ルェンさんの様子を見るに、普段のシェリナ姫は王族に相応しい気品と慈愛に満ちた女性だという。
しかし、残念ながら彼女にとって見るのも嫌な相手がこの世に一人、いるようで。例外のさらに枠外といったところか。
「ルェン・ジャスキリー。安心しろ、今頃はいつものシェリナ・モントール・クローネリに戻ってる。なんなら戻って確かめてきてもいい」
「いえ、私の仕事は皆様をクロネア滞在中、楽しんでいただけるようご案内することにあります。ここで引き返してしまえば、それこそシェリナ王女に叱責されるでしょう」
「そうかい、見上げた忠誠心だ。誇りに思うだろうよ、あの王女も」
「恐縮の極み」
珍しくジンが他人を褒めた。多少なりとも、申し訳なく思っているのかもしれない。他人のことなんて二の次、三の次のジン。自分を第一にしているものの、ほんの少しだけ……心境に変化があるのかもしれない。ジンまでもが日に日に成長しているんなだぁとしみじみ思った。こいつにとって良い方向へなれば、白帝児だけでなくアズールにとっても、素晴らしい形になるのかもしれない。小声でぽつり。
「二度とあんな虫とは会いたくねーわ」
現実は厳しい。
さて、そんなわずか数分足らずで終了し、肩透かしをくらった謁見の間も早々と退場して、階段を一分ほど降りると目の前に扉が見えてきた。扉は自動的に開いて、真っ暗な闇が迎えてくれる。ルェンさんが扉の前で止まり、つられて僕らも足を止める。

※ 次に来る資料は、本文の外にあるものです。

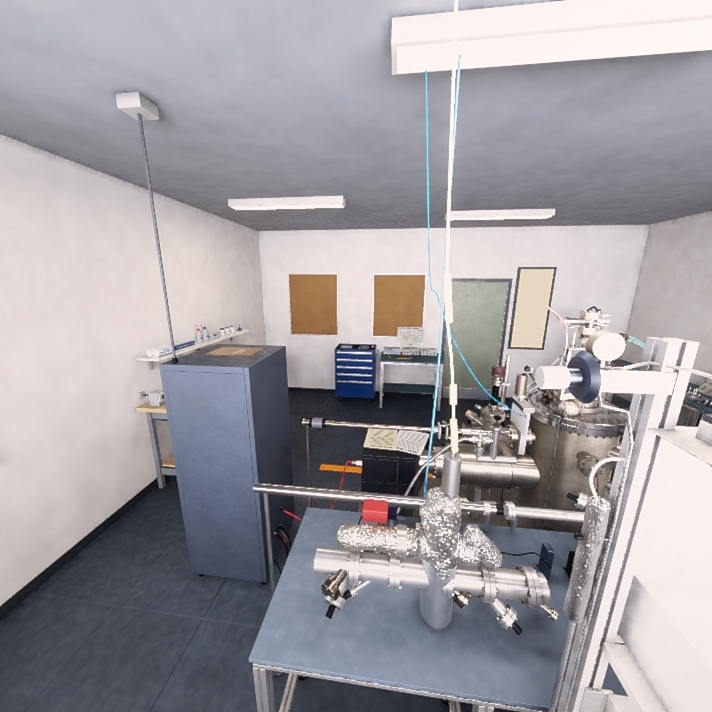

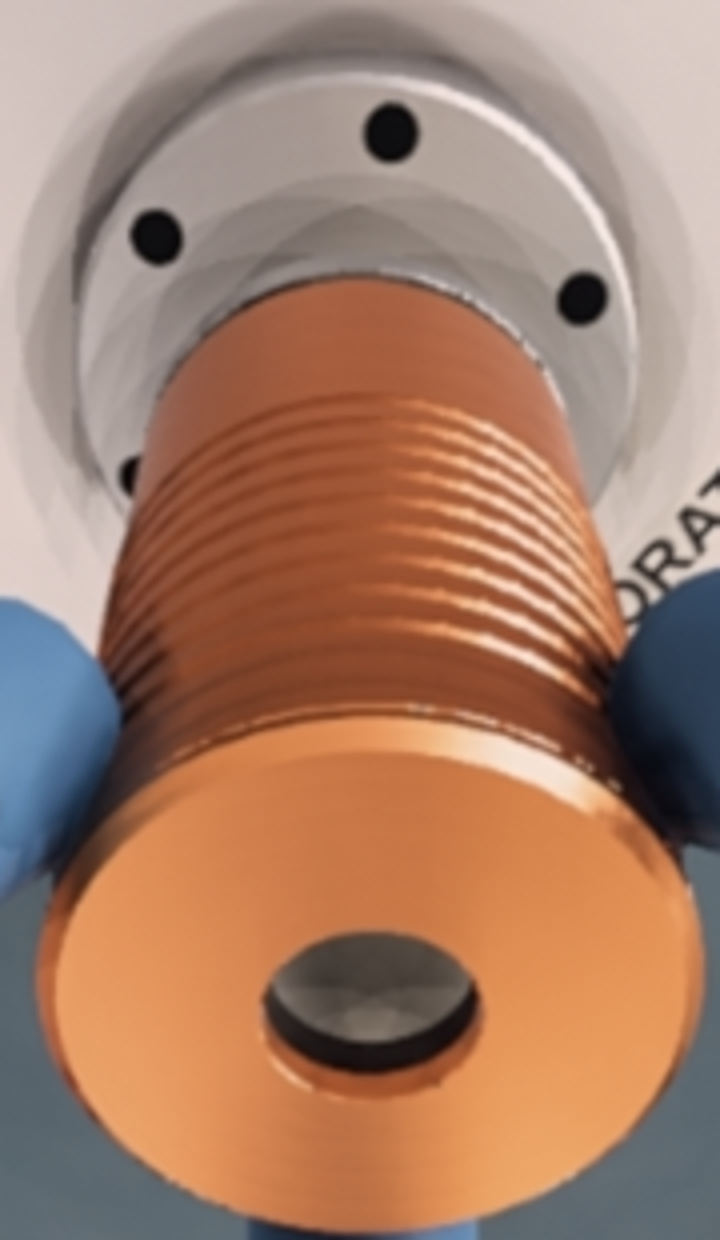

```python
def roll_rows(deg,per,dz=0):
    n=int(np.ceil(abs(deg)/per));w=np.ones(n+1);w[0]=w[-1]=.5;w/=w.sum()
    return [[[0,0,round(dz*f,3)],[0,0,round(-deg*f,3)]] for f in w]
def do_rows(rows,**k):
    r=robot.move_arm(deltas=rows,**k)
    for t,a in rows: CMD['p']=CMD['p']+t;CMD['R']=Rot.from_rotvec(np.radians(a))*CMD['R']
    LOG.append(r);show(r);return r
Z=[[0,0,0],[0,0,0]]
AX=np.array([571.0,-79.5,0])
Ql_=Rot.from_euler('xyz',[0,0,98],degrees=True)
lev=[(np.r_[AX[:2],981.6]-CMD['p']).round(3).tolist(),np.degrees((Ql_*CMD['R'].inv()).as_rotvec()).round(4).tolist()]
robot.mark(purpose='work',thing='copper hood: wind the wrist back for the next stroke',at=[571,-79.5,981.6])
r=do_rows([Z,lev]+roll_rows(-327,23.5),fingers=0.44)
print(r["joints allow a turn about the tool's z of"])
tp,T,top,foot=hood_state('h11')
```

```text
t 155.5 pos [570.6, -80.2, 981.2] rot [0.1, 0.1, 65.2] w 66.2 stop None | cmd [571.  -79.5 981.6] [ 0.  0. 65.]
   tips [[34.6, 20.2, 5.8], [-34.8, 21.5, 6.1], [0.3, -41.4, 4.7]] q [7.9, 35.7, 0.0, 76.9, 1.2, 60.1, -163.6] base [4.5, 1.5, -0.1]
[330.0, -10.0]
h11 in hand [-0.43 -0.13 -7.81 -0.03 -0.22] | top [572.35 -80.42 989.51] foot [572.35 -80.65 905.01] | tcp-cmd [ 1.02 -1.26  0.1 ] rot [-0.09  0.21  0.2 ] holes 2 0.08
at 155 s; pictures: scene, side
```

「ここは塔の中心部に位置します。今更ですが塔の名は『王芯』と呼ばれ、学園啓都を統括する歴代の王族が所有する塔です。最上階と謁見の間以外の階は、中心部が空洞であります。理由としましてはこれが王芯で働く者らの塔内における移動手段となっているからです」
と現れるは、もはや学園啓都では見慣れてしまった雲。説明する必要はないだろう。これに乗って一階へ降りるというわけだ。前世でいうエレベーターで、雲を見ても驚かなくなったのは、徐々にクロネアに馴染んできていると思えた。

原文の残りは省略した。